00:42:02.400 | And then there's a period of five years, 10 years,
00:42:04.520 | maybe a little bit longer than that,
00:42:06.260 | where there's lots of things that are now made possible
00:42:08.860 | by that methodological advance, whether it's, you know,
00:42:12.580 | I don't know, telescopes or whether that's
00:42:14.420 | some mathematical method or something.

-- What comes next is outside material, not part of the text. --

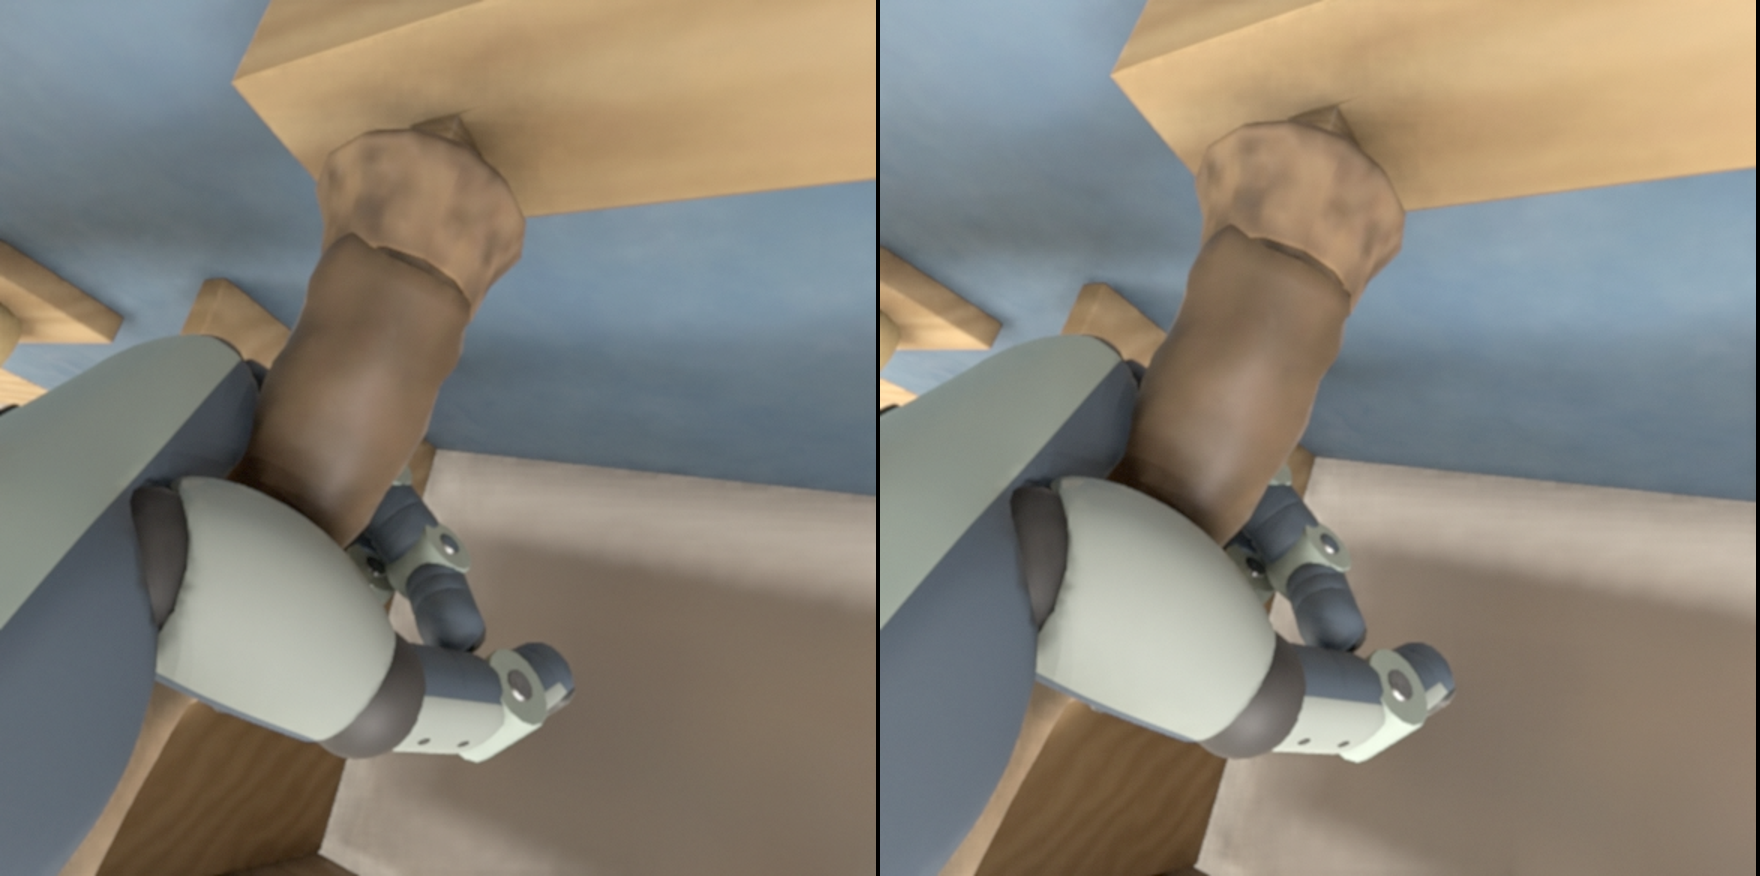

00:42:16.740 | It's, you know, there's a, something happens,
00:42:21.740 | a tool gets built, and then you can do a bunch of stuff.
00:42:25.580 | And there's a bunch of low-hanging fruit to be picked.
00:42:28.600 | And that takes a certain amount of time.
00:42:30.980 | After that, all that low-hanging fruit is picked,
00:42:33.980 | then it's a hard slog for the next however many decades
00:42:38.180 | or century or more to get to the next sort of level
00:42:42.620 | at which one can do something.
00:42:43.660 | And it's kind of a, and it tends to be the case
00:42:46.420 | that in fields that are in that kind of,
00:42:48.460 | I wouldn't say cruise mode, 'cause it's really hard work,
00:42:51.140 | but it's very hard work for very incremental progress.